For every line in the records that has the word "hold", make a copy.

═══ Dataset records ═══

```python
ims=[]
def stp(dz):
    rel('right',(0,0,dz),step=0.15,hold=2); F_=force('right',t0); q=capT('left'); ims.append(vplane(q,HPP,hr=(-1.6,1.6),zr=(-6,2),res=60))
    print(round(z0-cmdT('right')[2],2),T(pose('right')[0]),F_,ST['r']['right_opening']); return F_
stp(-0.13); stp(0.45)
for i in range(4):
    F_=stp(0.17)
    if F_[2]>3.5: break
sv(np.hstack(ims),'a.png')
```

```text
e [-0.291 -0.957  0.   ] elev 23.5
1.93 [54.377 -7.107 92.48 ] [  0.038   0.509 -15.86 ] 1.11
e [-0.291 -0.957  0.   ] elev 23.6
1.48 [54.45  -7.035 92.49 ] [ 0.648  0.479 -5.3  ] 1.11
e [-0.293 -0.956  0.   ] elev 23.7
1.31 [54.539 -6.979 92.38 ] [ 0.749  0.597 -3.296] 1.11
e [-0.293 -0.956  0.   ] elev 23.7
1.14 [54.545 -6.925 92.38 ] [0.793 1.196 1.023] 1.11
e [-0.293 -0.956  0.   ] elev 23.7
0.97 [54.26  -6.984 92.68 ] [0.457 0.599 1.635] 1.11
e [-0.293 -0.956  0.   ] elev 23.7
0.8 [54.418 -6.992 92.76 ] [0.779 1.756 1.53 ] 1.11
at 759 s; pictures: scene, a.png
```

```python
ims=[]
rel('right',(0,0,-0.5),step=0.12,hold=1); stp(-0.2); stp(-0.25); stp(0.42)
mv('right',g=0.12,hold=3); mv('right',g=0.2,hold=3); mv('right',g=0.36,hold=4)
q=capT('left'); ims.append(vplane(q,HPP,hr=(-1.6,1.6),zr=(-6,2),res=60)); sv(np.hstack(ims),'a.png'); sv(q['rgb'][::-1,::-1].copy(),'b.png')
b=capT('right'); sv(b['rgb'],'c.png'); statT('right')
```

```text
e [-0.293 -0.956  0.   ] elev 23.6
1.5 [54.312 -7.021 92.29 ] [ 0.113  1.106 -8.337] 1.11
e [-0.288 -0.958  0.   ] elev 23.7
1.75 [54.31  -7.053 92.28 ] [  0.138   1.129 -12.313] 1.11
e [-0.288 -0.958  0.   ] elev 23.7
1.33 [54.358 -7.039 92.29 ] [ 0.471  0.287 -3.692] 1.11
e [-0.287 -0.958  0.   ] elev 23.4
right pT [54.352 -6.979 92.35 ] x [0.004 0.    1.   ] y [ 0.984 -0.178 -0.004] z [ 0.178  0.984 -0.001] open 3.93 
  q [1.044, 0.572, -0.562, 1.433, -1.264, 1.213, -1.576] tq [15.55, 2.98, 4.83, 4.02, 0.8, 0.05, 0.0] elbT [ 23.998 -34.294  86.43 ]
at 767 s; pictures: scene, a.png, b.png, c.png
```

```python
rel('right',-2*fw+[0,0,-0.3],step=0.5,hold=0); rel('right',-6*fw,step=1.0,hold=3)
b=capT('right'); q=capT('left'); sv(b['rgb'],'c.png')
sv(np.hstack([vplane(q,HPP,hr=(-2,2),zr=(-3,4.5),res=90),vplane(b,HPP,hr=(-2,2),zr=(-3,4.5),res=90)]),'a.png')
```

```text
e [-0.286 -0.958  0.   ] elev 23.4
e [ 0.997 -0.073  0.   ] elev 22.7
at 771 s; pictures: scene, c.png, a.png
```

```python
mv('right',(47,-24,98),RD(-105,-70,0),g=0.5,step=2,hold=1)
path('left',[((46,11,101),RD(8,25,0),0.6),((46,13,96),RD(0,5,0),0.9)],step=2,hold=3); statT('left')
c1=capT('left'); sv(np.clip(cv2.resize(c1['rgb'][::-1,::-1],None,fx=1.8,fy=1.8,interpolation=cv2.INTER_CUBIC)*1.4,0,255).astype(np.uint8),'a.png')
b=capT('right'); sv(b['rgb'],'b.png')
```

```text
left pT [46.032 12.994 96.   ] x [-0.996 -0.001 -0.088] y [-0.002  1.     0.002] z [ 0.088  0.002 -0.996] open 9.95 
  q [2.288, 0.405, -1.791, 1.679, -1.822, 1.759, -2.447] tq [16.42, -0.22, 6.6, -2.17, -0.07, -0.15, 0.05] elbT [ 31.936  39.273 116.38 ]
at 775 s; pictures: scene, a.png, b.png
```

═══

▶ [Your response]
    rel('right',(0,0,dz),step=0.15,hold=2); F_=force('right',t0); q=capT('left'); ims.append(vplane(q,HPP,hr=(-1.6,1.6),zr=(-6,2),res=60))
rel('right',(0,0,-0.5),step=0.12,hold=1); stp(-0.2); stp(-0.25); stp(0.42)
mv('right',g=0.12,hold=3); mv('right',g=0.2,hold=3); mv('right',g=0.36,hold=4)
rel('right',-2*fw+[0,0,-0.3],step=0.5,hold=0); rel('right',-6*fw,step=1.0,hold=3)
mv('right',(47,-24,98),RD(-105,-70,0),g=0.5,step=2,hold=1)
path('left',[((46,11,101),RD(8,25,0),0.6),((46,13,96),RD(0,5,0),0.9)],step=2,hold=3); statT('left')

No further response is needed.